じつは近年、これらのケースがコスプレ界では多発している。被害者からの発見を遅らせるためか、盗撮サイトではあえて数年の時間をおき「新商品」として販売され、ネット上で自分の恥部が拡散され続けていることに気づかないままのレイヤーも大勢いる。

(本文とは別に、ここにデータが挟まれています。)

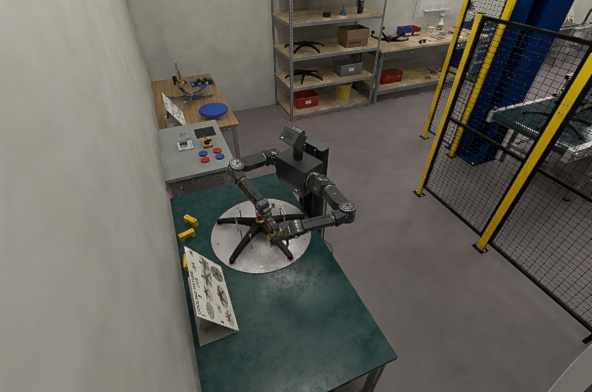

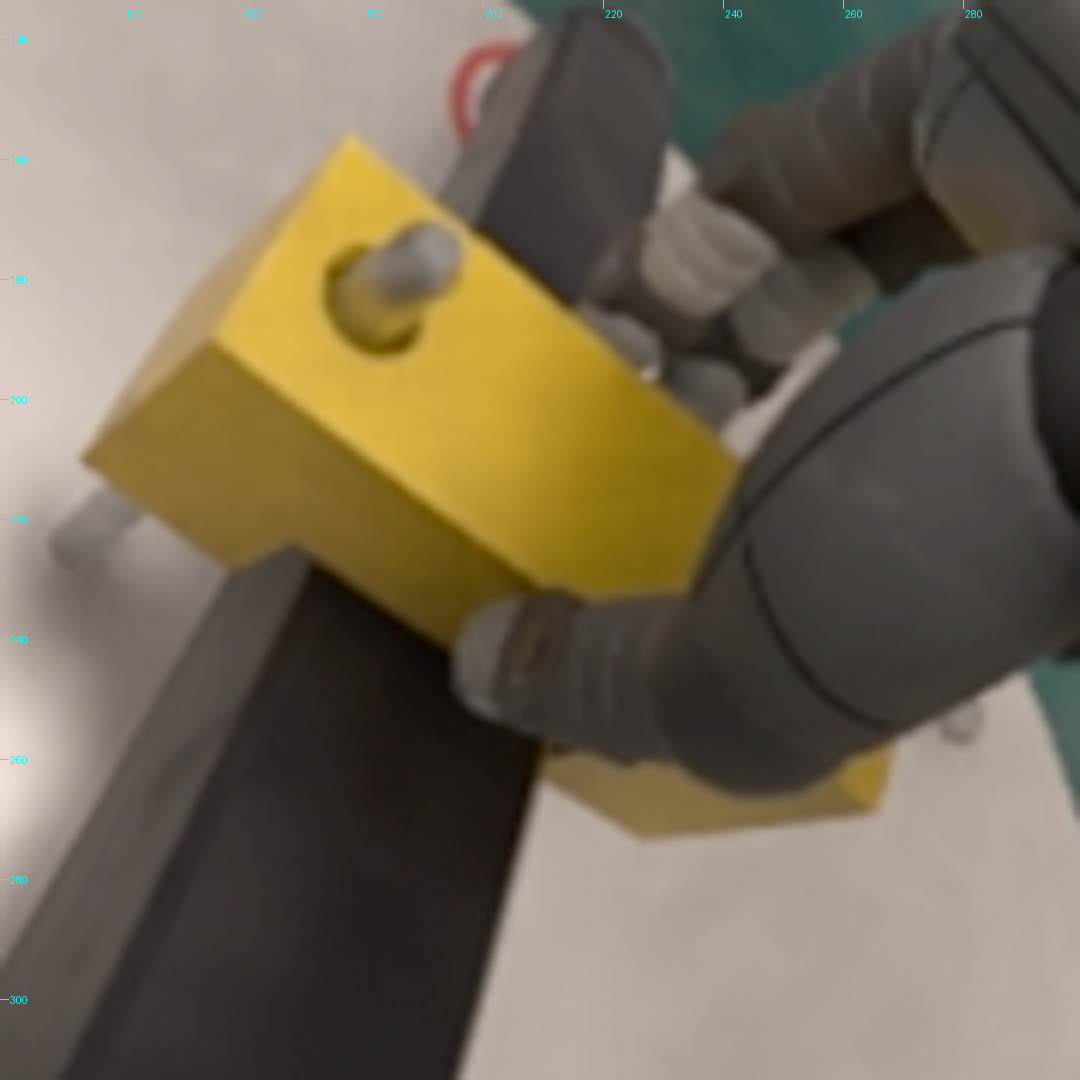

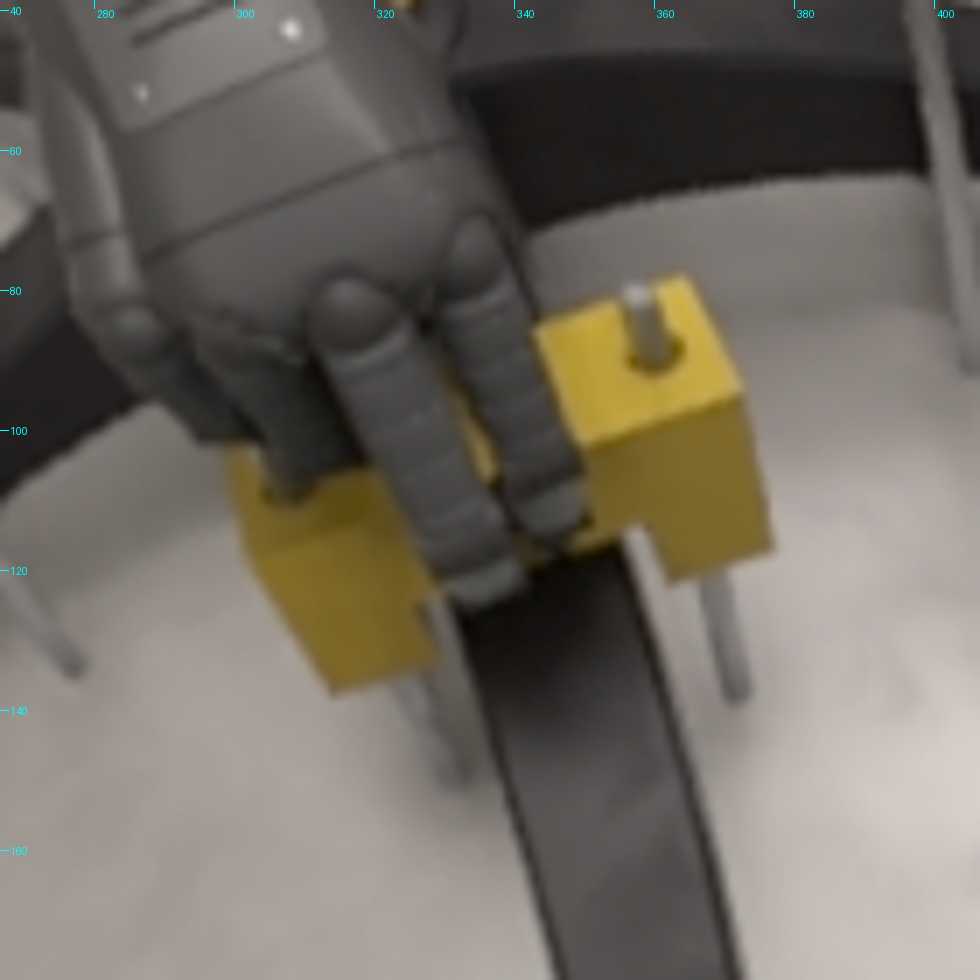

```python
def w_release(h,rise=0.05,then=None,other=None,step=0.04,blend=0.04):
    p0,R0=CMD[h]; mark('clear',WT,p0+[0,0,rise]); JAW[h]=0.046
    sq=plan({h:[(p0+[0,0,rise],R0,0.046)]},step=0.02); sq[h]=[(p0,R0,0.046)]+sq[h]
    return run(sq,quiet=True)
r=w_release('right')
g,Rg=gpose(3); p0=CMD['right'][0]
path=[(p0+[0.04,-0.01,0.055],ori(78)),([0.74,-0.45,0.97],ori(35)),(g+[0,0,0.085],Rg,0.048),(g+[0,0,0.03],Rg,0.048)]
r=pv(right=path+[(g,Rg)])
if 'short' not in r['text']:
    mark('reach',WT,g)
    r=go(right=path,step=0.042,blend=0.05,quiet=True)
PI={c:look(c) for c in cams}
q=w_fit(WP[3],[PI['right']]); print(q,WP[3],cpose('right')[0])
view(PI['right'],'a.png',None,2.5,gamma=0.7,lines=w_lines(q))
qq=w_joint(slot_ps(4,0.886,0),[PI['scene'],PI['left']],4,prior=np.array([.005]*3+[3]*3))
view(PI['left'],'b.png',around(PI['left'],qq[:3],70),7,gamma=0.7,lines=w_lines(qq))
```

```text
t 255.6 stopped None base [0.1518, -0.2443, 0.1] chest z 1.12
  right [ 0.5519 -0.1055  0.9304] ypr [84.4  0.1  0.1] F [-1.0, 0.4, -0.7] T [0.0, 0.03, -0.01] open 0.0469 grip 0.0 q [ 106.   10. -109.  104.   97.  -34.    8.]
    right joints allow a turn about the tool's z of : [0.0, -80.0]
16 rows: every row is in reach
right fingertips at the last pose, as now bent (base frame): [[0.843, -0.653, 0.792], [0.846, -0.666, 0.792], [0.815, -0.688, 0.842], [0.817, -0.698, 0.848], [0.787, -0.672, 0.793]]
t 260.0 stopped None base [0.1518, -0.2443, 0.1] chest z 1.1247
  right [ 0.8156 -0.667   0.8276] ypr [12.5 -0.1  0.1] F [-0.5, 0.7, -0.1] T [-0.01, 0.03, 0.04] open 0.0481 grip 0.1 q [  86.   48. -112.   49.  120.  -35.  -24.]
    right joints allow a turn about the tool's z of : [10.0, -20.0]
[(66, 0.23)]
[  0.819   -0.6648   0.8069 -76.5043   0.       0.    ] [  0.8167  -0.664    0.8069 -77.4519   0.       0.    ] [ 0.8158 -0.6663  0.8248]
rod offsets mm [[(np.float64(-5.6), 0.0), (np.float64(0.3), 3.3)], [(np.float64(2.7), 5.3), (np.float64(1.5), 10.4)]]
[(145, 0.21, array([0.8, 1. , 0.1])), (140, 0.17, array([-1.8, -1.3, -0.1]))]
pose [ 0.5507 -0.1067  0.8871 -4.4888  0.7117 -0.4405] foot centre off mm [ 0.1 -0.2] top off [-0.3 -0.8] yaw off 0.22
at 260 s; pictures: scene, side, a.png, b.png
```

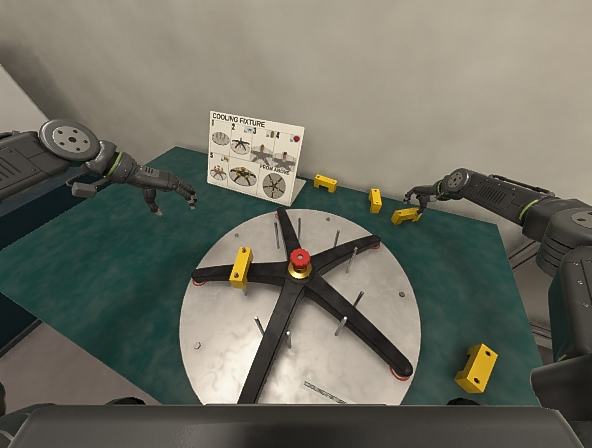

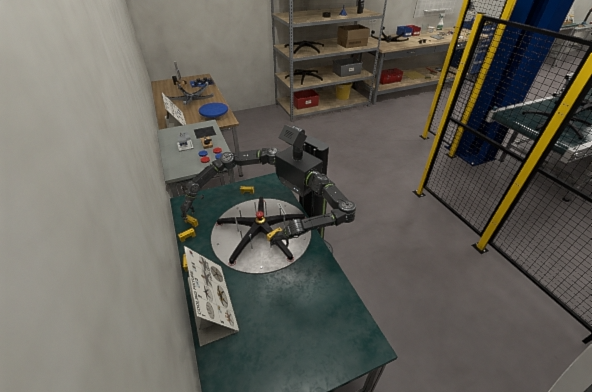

Aさんは撮影時に異変を感じなかったのか。「なかったですね。仮に許諾した後に『なんだかレンズの向きがおかしいな』と思っても、カメラに詳しくないのでそれを制止することは困難です。まさかその後、写真を販売されるなんて到底予想ができません」(Aさん)。

■コスプレイヤー引退も視野

無秩序なコスプレ会場

彼女のTwitterフォロワーは約4万。会場では普段から交流するカメラマンから、初めて対面する一見(いちげん)のカメラマンまで幅広く撮影応対する。その数は一日で100人以上にも及ぶ。

生きがいは、コスプレを通じてアニメやゲームなど共通の趣味を語り、交流することだ。もちろん性欲の対象になるため活動を続けているわけではなく「露出系衣装はむしろ嫌いです。大好きなキャラになりきりたい」とAさん。

記者に「本当にショックで、掲載ページを見た時は震えました。いまはコスプレ引退も本気で考えています…」と吐露しつつ、現在は販売サイト側へ商品の削除依頼をかけているところだ。


■カメラマン側にも権利が生じる

盗撮などの刑事事件を多く担当し、『犯人に告ぐ!盗聴盗撮 怒りの追跡バスターズ!!』(TBS系)にも出演してきたレイ法律事務所の河西邦剛弁護士に話を聞いた。

河西氏はこの問題を追及する前提として、まず撮影における「権利」について解説する。

「2つの権利が問題になり、ひとつはAさん自身の肖像権。もうひとつは写真の著作権。写真の著作権カメラマンにあるので、ネット販売がAさんの肖像権を侵害しているかどうかが問題となります。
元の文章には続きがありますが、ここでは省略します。